Monday, October 29, 2007

Vagabond

Vagabond (Agnes Varda, 1985)

Being left out in the cold is the role of a vagabond, a transient, a bum. It is not the role, however, of a viewer or critic, which is exactly what Vagabond does both unintentionally, and yet with total intention at the same time. It is fitting that both the title Vagabond as well as the release title in France, Sans toit ni loi (meaning "without roof or law") immediately conjure the distinct image of a despotic transient, trapped in an existence where the rules neither apply nor provide any order to the unforgiving world around said individual.

Agnes Varda seems to be working without any set of cinematic or conceptual laws at all, regardless of whether these laws appear helpful or hindering. In her disorderliness, Varda sadly leaves her ideals and intentions neglectfully exposed to the harsh elements, with no roof to house her aesthetics or ideologies, providing nothing to protect them from the almost certain thunderstorm of criticism looming directly above this film.

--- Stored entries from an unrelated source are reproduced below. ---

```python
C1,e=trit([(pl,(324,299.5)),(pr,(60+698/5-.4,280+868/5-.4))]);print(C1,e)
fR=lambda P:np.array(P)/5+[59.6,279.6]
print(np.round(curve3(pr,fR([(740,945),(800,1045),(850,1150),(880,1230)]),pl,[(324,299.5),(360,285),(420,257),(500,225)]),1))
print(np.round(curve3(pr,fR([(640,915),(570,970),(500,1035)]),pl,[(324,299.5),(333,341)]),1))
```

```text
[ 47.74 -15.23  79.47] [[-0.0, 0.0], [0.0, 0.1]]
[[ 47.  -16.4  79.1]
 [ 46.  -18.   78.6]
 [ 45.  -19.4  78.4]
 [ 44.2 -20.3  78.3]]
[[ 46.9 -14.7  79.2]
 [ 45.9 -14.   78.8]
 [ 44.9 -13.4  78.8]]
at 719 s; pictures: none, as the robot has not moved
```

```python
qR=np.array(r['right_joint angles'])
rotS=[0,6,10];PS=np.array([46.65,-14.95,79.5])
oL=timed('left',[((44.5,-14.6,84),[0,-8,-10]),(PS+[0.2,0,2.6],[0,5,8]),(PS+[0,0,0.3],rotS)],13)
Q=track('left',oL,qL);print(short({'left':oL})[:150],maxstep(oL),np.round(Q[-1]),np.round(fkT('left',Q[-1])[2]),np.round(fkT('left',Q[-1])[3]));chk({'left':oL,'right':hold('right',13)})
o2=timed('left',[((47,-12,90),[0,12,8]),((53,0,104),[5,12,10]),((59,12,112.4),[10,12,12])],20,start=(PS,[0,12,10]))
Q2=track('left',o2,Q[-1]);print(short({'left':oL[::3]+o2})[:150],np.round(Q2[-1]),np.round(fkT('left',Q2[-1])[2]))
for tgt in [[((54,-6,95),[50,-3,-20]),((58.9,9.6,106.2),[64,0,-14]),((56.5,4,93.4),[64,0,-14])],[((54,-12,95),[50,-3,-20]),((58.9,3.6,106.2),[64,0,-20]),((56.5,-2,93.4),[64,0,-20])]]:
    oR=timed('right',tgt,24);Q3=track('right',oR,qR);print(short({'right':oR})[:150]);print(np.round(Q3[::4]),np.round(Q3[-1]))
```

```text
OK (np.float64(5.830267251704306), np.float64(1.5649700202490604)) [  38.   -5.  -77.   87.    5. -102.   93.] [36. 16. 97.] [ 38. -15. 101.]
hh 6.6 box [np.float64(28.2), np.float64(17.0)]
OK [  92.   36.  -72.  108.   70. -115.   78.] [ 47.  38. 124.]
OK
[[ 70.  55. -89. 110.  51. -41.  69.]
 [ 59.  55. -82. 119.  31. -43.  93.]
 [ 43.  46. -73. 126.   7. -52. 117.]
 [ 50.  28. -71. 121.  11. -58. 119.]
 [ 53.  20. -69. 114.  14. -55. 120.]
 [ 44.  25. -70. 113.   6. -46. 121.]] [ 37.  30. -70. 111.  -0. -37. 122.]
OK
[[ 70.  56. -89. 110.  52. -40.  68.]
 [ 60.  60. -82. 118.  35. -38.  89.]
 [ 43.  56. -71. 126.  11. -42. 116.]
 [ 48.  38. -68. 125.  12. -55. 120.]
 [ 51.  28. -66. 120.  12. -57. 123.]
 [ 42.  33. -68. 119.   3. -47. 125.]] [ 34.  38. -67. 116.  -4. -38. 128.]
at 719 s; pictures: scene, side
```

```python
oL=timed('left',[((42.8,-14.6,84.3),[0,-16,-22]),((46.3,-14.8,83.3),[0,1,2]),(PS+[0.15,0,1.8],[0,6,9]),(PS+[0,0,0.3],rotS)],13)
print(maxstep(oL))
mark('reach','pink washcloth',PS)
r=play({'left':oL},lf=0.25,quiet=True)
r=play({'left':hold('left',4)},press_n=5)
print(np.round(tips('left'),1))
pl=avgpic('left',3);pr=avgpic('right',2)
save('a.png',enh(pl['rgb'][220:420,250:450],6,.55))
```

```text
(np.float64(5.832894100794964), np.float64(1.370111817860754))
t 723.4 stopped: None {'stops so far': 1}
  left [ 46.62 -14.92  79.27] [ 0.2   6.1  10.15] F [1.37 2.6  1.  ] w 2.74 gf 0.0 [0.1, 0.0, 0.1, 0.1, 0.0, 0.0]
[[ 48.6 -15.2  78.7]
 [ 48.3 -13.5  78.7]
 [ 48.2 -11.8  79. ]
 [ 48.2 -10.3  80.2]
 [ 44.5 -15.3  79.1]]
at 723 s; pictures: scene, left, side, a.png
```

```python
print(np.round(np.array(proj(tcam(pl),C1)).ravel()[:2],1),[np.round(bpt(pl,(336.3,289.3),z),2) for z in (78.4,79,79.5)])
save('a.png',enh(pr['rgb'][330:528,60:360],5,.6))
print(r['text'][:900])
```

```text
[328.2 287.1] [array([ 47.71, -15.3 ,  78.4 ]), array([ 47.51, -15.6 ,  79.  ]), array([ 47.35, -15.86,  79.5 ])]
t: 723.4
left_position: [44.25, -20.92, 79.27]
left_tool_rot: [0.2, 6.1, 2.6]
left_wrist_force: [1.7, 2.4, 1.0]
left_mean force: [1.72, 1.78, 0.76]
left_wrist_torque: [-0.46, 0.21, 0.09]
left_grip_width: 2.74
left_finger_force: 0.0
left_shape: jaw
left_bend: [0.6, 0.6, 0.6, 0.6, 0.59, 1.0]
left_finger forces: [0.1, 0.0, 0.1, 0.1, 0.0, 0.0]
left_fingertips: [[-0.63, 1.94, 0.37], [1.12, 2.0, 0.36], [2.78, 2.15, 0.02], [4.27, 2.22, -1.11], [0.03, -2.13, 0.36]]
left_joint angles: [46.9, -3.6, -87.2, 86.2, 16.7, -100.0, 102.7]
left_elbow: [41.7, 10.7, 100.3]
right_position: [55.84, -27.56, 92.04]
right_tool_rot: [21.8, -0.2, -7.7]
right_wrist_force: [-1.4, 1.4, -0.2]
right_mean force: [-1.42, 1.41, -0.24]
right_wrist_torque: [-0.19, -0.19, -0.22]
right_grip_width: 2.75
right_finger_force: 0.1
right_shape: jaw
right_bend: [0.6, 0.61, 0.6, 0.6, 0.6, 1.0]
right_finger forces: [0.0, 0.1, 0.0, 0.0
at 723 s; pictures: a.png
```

She has unfortunately refused to use any form of readable exposition or minimally translated revelation to move the elements along, however they are ordered, within her film. She appears to be striving in vain for a difficult form of artistry at the excessive risk of dismantling both her film's worth and understandability.

Vagabond slips hard onto its side while struggling so valiantly to strap on the boots of Robert Bresson and his removal of significant events in a narrative. Varda apparently believes her profundity can only blossom out of a dogged reliance on pure imagery and silent expressions to drive her artwork (which is a highly valid argument that I normally would jump to agree with.) However, her belief in the power of image gradually loses its efficacy through her mostly poor execution and redundancy of form. As more and more the film's progression crutches its content on a dissembled chronology meant to add the "wow-factor" to the content, the emptiness of this story leads, as the title implies, to no place of shelter.

Mona (Sandrine Bonnaire) steadily tows the viewer in so many different visual directions that without Varda somehow cushioning this classical model of alternative narrative with any subtext, emotion, or even the slightest object of sympathy for the audience to identify with, one begins to wait impatiently for the film to end. Manipulating the temporal elements of the film usually spices up a bland piece of writing, but combining the cut and dry narrative with quasi-documentarian camera work and a disjunctive plot progression, after a point, becomes not only obnoxious and overdone, but it makes Varda seem flashy and condescending, a notion one never wants to project to a critical gathering.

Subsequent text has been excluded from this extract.